Please read “Why to build custom 4,4 litres BMW M60B44 engine?” before proceeding with this article since the former is describing the prerequisites for a high performance M60B44 build.
For starters – Internal Combustion (IC) engine is an air pump
Naturally aspirated engine tuning is plain simple: (yet so ever challenging!)
A) Think your engine as an air pump,
B) Air is always moving from higher pressure to lower.
In order to increase the amount of air your naturally aspirated engine can transfer, you can:
1) Increase the size of an air pump (cc, cid),
2) Increase the effective speed of an air pump (rpm),
3) Optimize the gasdynamics for desired rpm band, such as matching cams and pressure waves with both intake and exhaust systems for optimal volumetric efficiency and scavenging effect,
4) Increase the intake air density with cooler air temperature,
5) Reduce pressure losses in the intake air path to minimum.

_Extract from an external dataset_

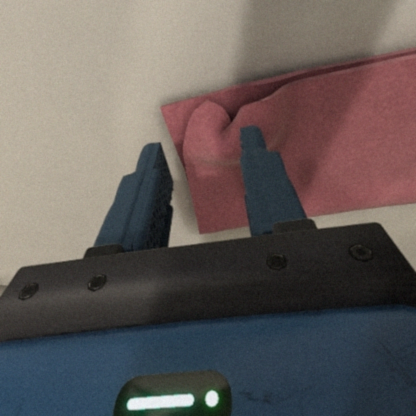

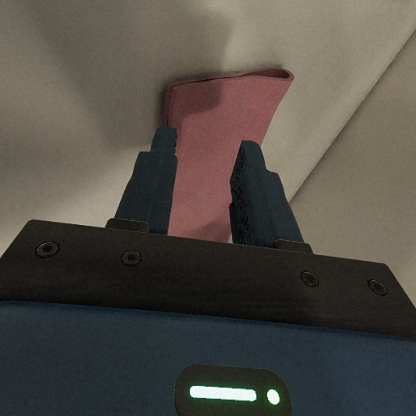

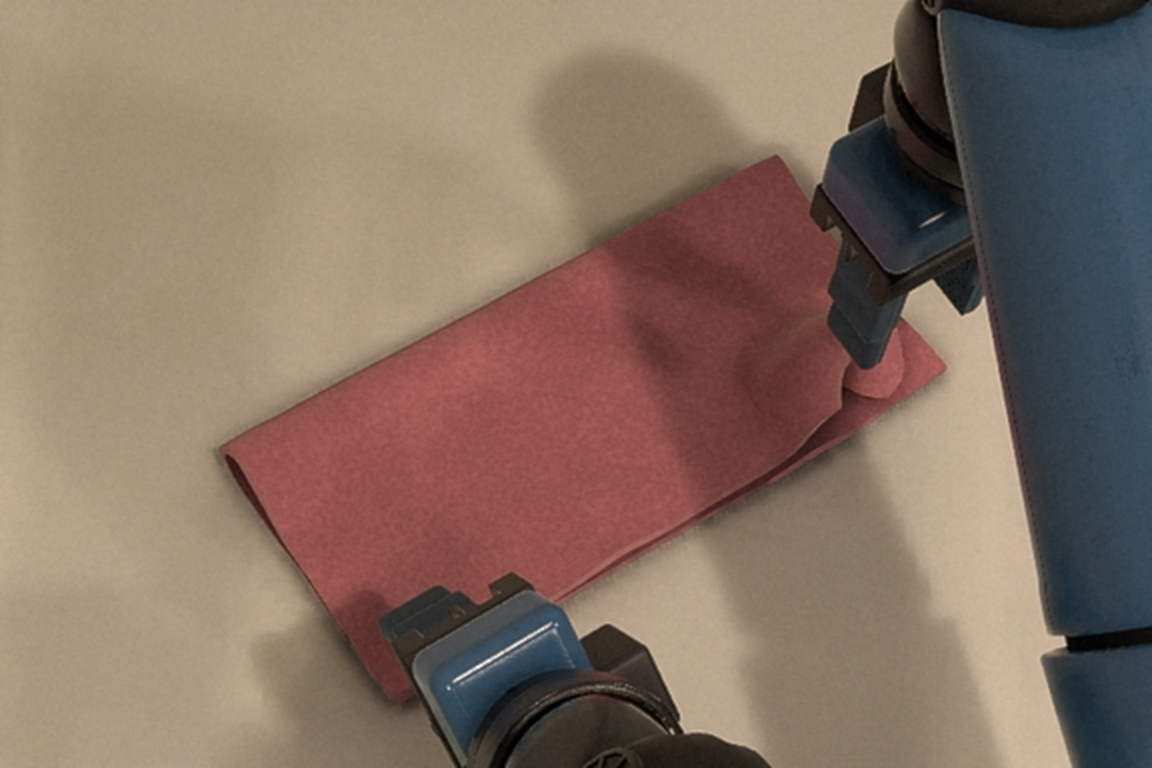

The Foundation of Naturally Aspirated engine: Displacement
Actually this applies for forced induction engines too. The very base foundation for HP/Torque capability is the engine displacement. Even in turbocharged applications, there is no replacement for displacement. More is better, until you hit the maximum tolerated piston speed.
Bore and stroke:
S65B40 engine with 4,0 litres has 92 mm x 75.2 mm (Bore x Stroke),
M60B40 engine with 4,0 litres has 89 mm x 80 mm (Bore x Stroke),
M62B44 engine with 4,4 litres has 92mm x 82,7mm (Bore x Stroke),
S62B50 engine with 5,0 litres has 94 mm x 89 mm (Bore x Stroke).
For comparison, Ferrari 458 engine with 4,5 litres has 94mm x 81mm (Bore x Stroke),
Rod to stroke ratios:
S65B40: 140,7mm : 75,2mm = 1,87
M60B40: 143mm : 80mm = 1,79
M62B44: 143mm : 82,7mm = 1,73
S62B50: 141,5mm : 89mm = 1,59
Mean piston speeds:
S65B40: 21 m/s @8400rpm
M60B40: 21 m/s @7850rpm
M62B44: 21 m/s @7600rpm
S62B50: 21 m/s @7000rpm
RULE 1: In naturally aspirated engine, an engine displacement will give you torque characteristics for low-to-mid rpm range. The maximum torque you can achieve is approx. 120nm per litre on NA-engine.
RULE 2: Stroke will dictate maximum tolerated piston speed, and bore how big valves you can use. Shorter stroke means less piston speed and higher revving engine – but less torque on low end.
Read on, and learn the RULE 3 below.
Maximum torque per litre, naturally aspirated engines
80 nm/l: stock 2-valve NA-engines
100nm/l: Best 2-valve NA-engines
100-110 nm/l: Modern, stock 4-valve NA-engines
110-120 nm/l The best stock, and modified 4-valve NA-engines
The character of naturally aspirated engine: Cams
“Why hotter cams 101”: If you seek for more power, you have to increase volumetric efficiency of an engine, and/or stretch the power band towards higher rpm range.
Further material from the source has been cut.